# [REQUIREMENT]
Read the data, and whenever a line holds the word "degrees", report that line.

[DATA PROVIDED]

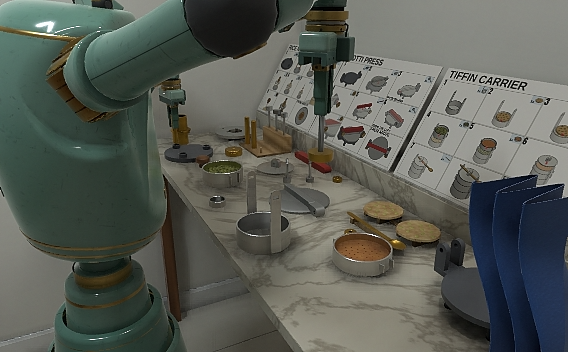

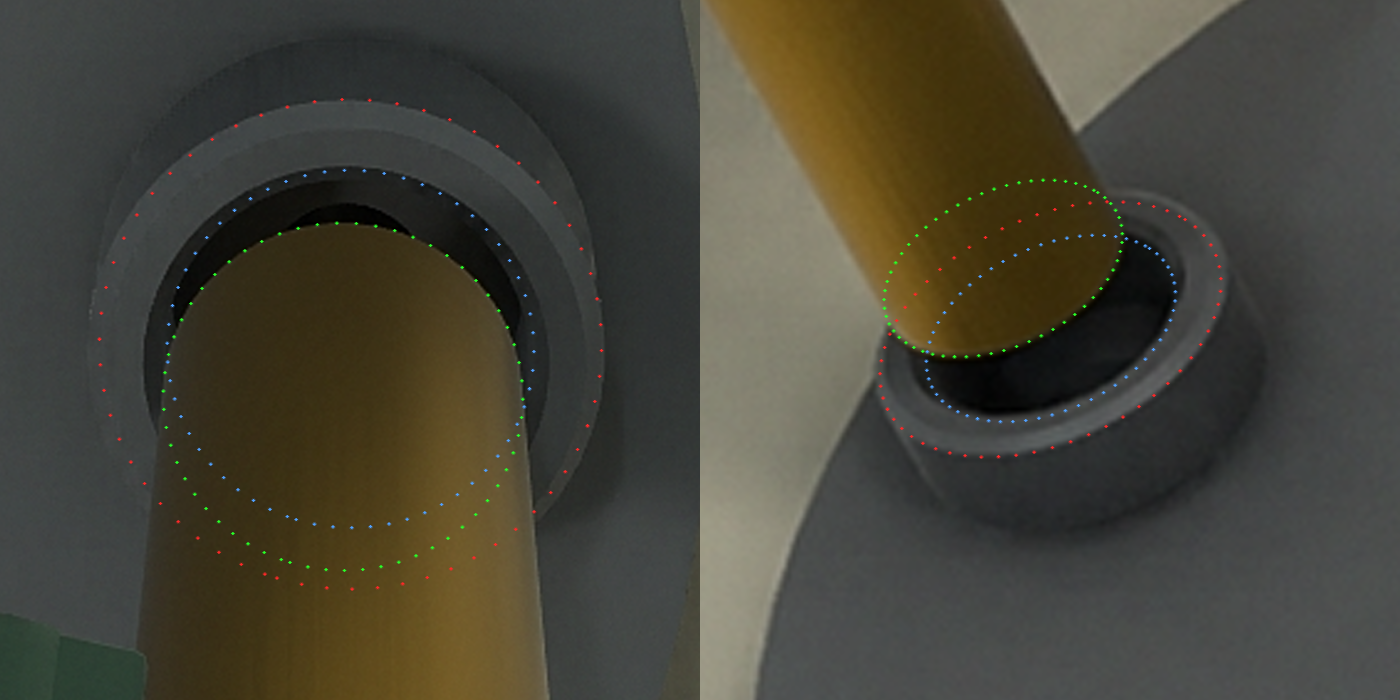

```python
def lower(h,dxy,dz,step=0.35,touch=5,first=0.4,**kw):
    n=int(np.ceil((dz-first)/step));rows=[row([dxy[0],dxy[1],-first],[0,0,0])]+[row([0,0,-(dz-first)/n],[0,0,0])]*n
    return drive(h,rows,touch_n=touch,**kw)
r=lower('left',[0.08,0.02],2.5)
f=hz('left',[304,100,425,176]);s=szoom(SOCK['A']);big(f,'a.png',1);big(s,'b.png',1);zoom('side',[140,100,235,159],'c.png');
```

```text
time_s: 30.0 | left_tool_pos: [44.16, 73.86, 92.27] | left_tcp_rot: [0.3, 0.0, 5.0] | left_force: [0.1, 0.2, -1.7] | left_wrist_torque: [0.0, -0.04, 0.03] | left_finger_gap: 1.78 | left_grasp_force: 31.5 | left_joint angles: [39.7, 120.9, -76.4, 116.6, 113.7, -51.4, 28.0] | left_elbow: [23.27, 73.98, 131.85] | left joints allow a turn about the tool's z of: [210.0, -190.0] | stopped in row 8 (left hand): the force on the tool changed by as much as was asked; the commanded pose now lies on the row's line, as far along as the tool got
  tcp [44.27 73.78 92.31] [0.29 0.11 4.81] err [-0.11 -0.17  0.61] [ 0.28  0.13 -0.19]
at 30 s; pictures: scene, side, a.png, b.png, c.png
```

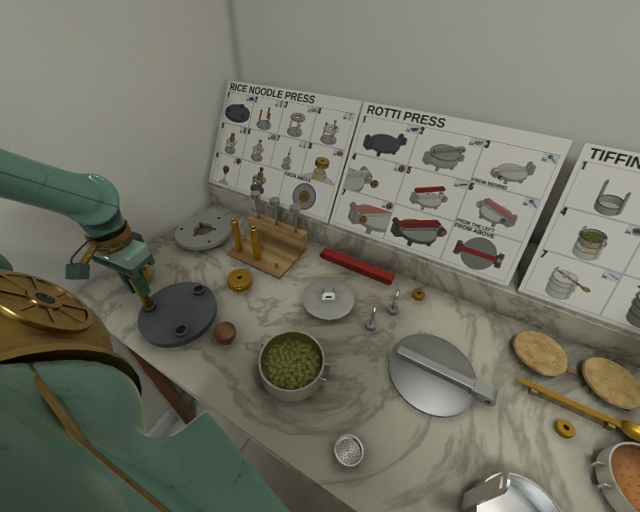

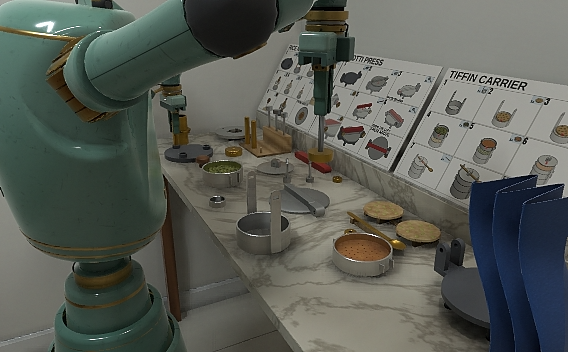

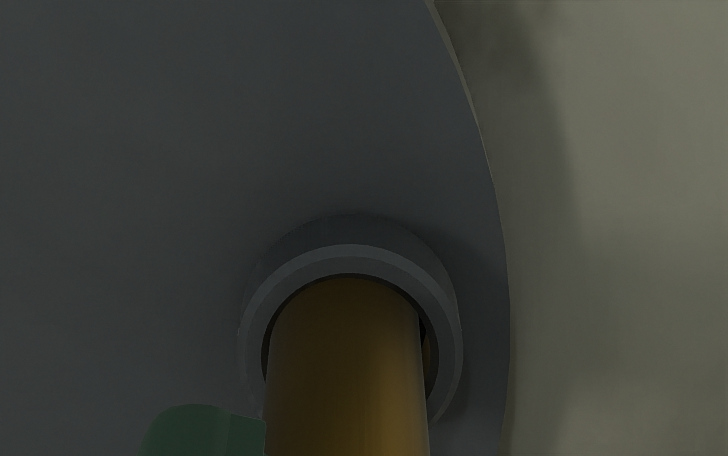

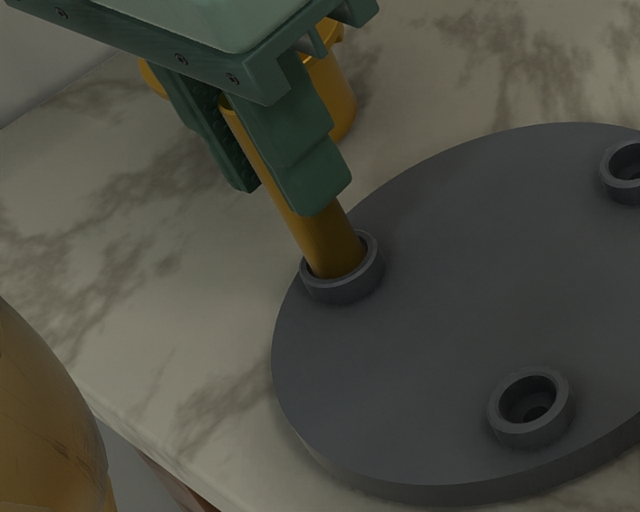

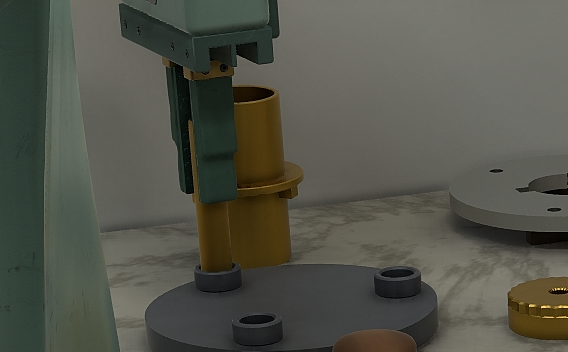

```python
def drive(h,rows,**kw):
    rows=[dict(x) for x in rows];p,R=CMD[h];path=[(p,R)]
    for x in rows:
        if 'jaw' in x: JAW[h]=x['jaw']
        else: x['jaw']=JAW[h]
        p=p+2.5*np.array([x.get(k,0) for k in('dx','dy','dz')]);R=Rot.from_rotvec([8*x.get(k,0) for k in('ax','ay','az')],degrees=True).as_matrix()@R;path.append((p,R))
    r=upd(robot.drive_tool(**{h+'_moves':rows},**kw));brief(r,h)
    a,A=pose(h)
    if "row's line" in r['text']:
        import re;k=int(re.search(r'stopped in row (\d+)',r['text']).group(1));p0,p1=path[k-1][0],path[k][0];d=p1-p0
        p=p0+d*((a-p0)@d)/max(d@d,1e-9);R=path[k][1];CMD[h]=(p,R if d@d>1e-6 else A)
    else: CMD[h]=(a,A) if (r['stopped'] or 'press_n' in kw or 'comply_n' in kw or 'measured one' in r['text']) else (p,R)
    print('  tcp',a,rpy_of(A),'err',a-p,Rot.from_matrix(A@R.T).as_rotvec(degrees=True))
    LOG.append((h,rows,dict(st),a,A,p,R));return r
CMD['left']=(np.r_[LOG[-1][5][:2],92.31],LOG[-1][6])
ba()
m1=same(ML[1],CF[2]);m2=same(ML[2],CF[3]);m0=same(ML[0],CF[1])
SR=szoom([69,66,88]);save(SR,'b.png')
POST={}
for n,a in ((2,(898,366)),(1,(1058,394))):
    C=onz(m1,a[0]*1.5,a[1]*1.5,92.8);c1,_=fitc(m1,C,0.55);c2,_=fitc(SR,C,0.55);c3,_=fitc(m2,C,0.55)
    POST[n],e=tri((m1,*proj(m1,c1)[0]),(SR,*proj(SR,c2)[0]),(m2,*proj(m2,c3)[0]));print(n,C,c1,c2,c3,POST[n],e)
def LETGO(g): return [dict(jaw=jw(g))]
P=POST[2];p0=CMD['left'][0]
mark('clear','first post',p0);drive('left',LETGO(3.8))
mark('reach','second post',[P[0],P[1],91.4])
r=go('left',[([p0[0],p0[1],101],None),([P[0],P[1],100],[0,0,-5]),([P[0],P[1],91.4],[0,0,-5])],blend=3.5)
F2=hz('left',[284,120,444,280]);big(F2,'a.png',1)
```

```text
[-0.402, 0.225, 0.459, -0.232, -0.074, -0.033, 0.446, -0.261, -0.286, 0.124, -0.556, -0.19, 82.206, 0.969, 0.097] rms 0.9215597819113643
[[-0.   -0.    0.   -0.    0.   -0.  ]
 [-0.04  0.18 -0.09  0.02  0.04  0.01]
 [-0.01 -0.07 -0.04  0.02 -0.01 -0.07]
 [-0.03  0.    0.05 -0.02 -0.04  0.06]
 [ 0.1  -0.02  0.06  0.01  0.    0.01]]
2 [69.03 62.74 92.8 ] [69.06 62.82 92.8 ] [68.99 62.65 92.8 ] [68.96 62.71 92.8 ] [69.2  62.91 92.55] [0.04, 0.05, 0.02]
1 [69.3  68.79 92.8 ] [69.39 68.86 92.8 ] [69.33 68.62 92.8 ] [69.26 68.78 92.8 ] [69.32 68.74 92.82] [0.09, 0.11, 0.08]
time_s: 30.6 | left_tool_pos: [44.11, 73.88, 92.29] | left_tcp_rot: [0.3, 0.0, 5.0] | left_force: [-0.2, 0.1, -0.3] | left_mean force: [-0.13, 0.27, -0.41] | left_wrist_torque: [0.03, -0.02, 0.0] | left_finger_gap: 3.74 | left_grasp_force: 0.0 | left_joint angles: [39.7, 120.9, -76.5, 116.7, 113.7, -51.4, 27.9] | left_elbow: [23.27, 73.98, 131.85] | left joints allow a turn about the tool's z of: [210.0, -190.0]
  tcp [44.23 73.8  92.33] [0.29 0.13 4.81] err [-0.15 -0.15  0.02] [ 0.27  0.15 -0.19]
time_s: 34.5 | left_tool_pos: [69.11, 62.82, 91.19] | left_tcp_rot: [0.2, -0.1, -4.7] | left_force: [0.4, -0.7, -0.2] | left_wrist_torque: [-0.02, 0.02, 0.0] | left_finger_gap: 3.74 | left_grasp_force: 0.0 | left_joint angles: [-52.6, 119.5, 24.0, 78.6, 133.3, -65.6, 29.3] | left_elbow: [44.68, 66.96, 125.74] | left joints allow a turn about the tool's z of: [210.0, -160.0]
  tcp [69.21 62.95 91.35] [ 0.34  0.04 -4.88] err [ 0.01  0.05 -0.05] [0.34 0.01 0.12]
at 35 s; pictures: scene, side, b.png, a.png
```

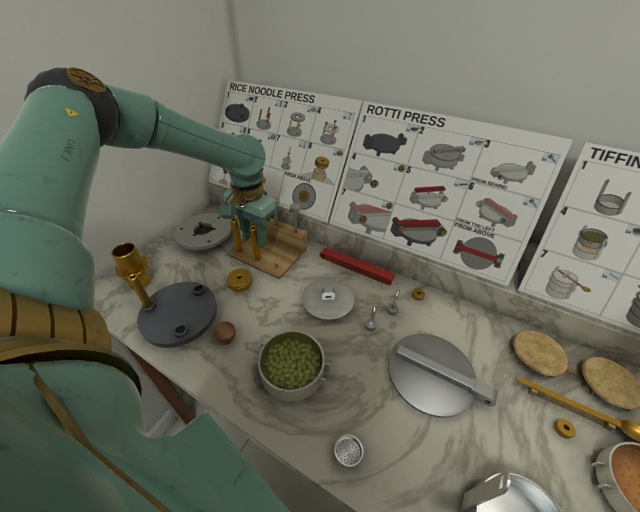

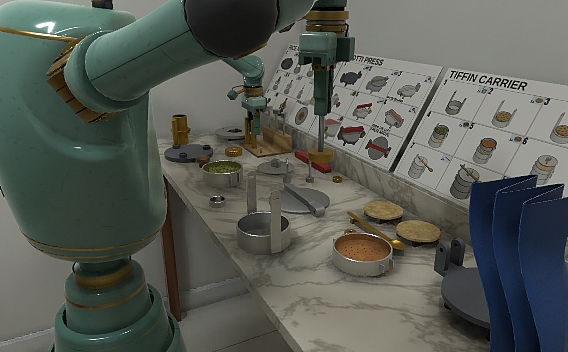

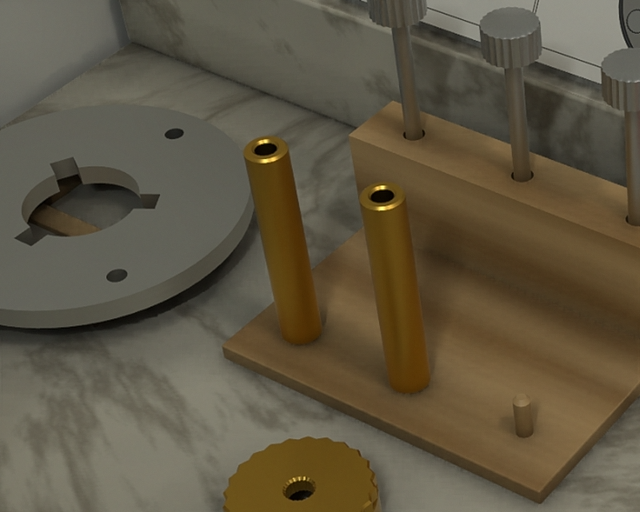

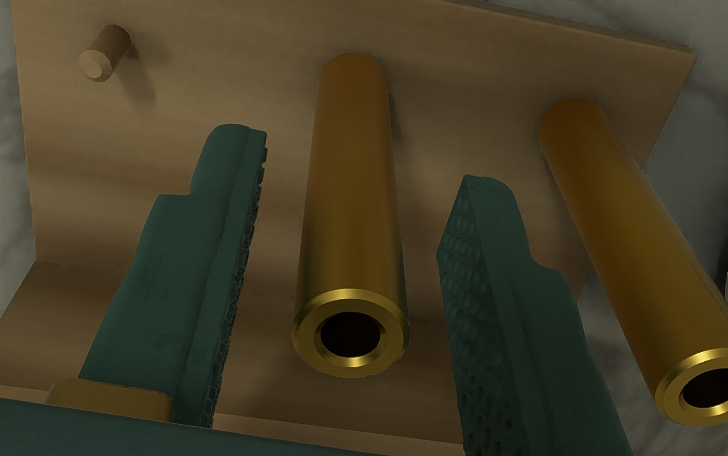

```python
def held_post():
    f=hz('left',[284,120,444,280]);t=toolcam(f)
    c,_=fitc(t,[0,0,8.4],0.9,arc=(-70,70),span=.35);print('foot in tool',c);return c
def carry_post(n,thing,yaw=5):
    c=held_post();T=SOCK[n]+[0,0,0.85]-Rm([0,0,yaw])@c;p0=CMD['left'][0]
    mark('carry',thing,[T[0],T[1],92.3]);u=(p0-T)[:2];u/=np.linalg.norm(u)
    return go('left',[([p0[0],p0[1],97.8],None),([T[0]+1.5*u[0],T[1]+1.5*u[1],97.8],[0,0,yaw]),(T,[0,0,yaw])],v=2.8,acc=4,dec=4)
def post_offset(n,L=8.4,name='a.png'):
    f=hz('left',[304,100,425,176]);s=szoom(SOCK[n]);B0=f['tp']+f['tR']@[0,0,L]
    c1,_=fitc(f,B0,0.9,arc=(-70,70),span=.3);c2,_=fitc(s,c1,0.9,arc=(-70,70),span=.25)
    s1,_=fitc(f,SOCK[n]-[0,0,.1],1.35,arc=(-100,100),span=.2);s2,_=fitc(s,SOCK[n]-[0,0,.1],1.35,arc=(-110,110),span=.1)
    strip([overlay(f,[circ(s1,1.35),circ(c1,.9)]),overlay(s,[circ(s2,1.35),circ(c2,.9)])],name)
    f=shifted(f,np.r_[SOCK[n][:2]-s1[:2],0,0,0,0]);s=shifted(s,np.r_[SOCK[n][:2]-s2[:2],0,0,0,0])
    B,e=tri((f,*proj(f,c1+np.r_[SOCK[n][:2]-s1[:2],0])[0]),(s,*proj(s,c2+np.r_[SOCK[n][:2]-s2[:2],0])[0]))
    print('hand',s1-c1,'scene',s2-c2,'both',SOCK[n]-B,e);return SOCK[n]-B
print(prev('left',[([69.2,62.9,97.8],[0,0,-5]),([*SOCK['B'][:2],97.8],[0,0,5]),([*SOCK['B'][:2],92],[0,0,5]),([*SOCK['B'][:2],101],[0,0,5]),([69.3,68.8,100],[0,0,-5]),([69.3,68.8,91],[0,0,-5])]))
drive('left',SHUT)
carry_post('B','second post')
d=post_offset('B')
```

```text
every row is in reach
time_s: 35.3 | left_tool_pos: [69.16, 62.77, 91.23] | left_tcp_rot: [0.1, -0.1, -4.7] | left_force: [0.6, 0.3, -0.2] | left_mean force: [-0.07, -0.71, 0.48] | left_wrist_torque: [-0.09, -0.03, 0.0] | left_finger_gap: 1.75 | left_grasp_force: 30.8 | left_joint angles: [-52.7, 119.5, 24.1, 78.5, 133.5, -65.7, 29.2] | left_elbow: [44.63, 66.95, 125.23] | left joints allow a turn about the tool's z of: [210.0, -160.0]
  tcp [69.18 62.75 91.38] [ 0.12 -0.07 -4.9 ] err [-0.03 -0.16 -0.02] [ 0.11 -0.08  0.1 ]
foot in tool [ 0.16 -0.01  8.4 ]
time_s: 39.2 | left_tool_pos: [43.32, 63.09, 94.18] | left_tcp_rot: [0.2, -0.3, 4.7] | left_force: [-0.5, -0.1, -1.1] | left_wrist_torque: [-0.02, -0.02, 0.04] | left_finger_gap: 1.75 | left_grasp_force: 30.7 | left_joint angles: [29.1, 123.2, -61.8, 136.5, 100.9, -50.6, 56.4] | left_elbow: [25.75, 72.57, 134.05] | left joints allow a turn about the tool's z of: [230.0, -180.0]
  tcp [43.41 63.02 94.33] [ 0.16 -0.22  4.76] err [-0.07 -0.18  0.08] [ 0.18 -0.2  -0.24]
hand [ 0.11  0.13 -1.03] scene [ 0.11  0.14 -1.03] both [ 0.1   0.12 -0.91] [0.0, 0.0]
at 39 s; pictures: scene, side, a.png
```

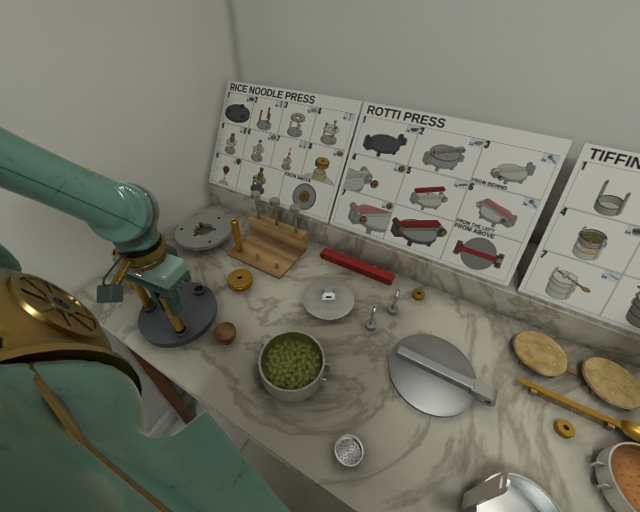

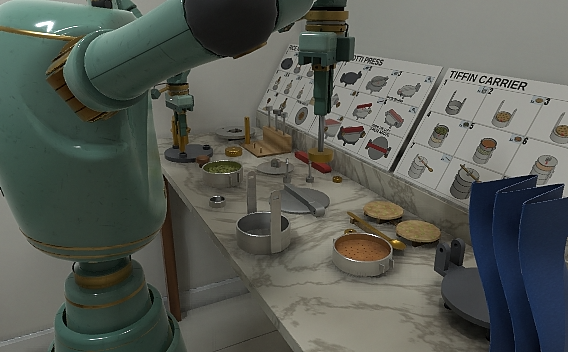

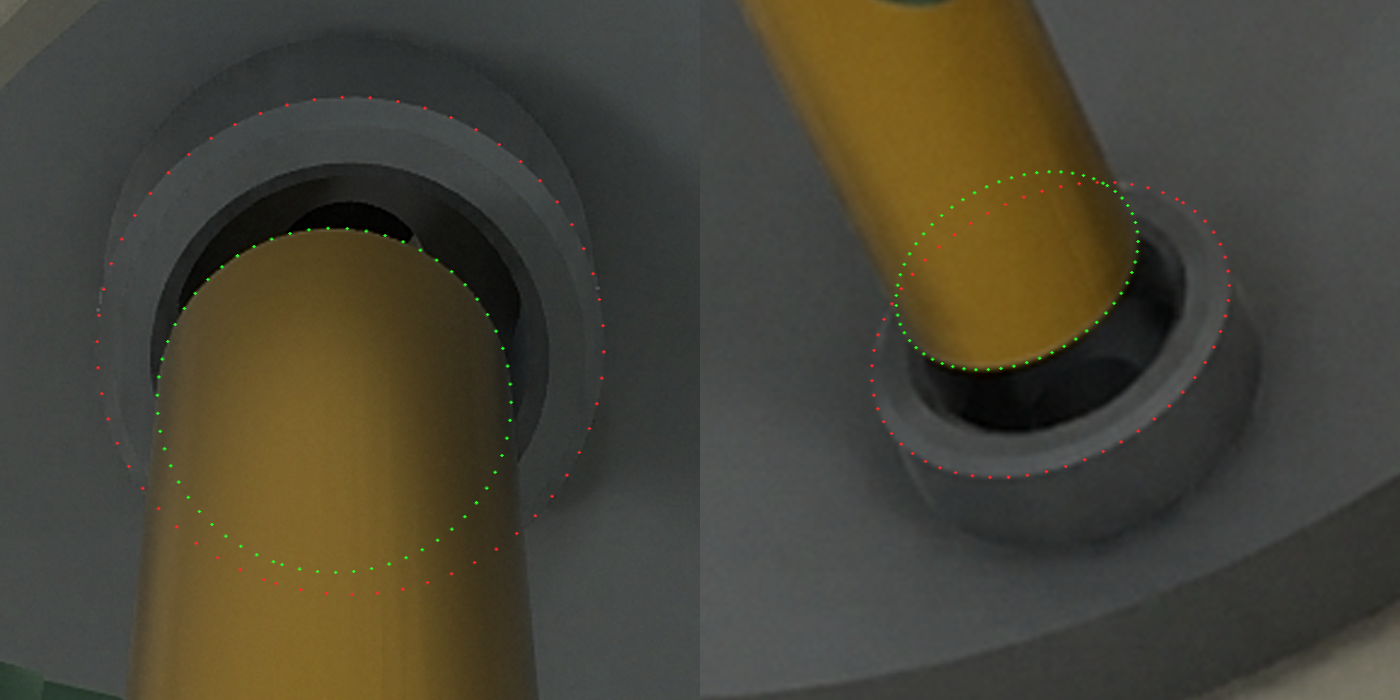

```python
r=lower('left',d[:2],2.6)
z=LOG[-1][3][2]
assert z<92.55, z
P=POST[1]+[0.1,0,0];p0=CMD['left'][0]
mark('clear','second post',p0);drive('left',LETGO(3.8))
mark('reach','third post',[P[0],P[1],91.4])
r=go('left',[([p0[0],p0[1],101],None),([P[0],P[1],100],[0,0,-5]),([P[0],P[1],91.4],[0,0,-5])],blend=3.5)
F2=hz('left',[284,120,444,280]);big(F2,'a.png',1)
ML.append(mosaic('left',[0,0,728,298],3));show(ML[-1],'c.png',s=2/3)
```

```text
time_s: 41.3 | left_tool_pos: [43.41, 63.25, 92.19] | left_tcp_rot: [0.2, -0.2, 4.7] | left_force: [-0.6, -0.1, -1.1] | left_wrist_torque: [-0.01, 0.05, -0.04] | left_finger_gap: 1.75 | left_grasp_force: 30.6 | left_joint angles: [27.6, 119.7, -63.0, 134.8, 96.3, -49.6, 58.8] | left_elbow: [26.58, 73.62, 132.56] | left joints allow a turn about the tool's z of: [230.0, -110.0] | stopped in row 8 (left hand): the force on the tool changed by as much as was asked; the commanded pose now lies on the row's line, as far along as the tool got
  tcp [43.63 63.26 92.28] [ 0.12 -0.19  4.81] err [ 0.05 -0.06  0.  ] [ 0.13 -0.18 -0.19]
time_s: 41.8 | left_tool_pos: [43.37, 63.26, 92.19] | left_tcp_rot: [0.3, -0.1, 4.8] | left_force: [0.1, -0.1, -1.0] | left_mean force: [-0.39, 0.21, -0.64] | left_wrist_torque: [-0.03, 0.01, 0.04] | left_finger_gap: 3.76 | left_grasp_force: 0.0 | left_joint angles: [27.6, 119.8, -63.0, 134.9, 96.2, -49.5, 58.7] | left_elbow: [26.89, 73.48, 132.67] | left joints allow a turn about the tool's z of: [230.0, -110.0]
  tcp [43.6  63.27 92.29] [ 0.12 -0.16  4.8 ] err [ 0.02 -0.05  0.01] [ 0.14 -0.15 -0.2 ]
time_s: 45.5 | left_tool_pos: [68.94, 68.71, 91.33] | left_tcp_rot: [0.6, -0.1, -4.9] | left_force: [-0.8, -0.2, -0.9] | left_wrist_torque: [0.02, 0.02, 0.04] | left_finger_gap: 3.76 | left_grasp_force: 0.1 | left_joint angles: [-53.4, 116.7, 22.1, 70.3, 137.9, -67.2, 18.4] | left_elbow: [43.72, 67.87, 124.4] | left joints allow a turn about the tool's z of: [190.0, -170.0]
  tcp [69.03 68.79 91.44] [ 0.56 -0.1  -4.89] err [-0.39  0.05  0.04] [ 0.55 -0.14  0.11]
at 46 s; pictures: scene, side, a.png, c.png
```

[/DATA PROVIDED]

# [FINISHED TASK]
        p=p+2.5*np.array([x.get(k,0) for k in('dx','dy','dz')]);R=Rot.from_rotvec([8*x.get(k,0) for k in('ax','ay','az')],degrees=True).as_matrix()@R;path.append((p,R))
    print('  tcp',a,rpy_of(A),'err',a-p,Rot.from_matrix(A@R.T).as_rotvec(degrees=True))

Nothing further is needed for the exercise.